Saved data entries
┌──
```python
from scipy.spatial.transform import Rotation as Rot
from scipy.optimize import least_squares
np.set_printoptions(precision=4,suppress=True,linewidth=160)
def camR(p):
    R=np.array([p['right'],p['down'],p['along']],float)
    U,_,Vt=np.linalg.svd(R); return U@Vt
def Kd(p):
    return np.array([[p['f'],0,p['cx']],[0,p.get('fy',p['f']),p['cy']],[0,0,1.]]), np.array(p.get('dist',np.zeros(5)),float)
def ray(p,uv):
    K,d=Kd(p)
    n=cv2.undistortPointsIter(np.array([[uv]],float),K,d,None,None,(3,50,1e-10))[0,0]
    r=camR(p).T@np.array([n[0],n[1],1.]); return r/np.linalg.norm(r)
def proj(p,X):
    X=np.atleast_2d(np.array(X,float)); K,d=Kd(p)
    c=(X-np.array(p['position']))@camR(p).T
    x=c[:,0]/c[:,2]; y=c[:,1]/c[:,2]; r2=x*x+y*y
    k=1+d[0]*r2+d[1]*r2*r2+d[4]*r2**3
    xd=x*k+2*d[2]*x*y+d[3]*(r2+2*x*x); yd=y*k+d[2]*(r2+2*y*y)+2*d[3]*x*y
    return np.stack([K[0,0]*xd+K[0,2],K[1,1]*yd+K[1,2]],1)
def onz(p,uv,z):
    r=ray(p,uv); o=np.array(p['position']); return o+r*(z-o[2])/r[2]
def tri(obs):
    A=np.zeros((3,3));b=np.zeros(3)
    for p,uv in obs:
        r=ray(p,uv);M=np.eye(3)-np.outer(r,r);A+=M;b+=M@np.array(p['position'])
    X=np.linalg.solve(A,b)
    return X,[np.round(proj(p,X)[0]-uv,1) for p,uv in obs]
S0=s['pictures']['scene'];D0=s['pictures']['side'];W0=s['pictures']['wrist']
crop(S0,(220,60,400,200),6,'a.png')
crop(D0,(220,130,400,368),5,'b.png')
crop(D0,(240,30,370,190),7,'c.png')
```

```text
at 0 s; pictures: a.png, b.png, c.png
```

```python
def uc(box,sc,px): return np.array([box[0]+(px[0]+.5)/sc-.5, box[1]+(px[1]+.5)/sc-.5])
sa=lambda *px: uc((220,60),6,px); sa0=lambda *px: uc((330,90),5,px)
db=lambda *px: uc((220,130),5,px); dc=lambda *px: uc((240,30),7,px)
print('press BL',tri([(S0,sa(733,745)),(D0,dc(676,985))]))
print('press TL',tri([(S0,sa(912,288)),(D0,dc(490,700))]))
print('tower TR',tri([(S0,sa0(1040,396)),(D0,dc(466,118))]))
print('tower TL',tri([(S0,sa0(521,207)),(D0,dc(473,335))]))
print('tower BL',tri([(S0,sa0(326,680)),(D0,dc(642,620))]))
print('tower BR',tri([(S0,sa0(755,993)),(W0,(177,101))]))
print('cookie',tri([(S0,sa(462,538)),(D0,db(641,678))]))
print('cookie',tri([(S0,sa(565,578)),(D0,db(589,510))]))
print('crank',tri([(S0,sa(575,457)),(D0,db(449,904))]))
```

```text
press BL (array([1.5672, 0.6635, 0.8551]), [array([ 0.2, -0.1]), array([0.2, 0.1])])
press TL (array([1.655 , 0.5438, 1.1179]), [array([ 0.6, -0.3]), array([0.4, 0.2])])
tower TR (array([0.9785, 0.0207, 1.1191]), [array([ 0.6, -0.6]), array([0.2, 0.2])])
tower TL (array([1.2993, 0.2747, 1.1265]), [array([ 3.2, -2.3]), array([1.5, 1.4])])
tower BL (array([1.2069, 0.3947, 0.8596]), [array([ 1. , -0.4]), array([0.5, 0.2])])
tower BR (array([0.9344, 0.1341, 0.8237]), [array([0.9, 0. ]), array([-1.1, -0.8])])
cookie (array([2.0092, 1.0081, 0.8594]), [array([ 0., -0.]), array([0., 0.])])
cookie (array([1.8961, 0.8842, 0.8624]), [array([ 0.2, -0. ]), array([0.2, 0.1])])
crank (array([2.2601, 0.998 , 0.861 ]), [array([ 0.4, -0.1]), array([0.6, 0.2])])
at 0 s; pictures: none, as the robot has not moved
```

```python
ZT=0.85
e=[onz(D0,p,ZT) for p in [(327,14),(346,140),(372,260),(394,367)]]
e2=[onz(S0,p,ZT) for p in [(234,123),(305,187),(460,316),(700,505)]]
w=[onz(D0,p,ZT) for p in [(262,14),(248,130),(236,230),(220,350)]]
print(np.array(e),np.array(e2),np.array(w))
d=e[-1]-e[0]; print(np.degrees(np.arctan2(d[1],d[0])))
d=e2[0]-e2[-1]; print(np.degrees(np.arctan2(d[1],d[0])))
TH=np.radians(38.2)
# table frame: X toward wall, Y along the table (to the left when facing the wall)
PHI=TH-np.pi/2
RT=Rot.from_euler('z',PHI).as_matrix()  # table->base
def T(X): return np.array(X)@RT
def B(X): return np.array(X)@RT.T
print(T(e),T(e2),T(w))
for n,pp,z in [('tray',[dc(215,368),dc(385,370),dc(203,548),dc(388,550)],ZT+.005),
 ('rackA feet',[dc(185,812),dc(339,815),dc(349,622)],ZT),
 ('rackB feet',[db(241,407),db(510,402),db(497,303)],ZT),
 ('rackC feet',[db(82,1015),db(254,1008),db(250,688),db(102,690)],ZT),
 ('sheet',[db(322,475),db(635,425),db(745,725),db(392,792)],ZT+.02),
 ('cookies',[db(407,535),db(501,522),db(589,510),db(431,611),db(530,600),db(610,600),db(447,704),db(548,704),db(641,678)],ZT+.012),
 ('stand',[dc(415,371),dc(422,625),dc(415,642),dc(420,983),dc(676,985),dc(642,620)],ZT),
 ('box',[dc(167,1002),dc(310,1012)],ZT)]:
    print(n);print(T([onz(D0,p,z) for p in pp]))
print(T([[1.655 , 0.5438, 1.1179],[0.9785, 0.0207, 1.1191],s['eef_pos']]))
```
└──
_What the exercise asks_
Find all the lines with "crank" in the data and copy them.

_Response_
print('crank',tri([(S0,sa(575,457)),(D0,db(449,904))]))
crank (array([2.2601, 0.998 , 0.861 ]), [array([ 0.4, -0.1]), array([0.6, 0.2])])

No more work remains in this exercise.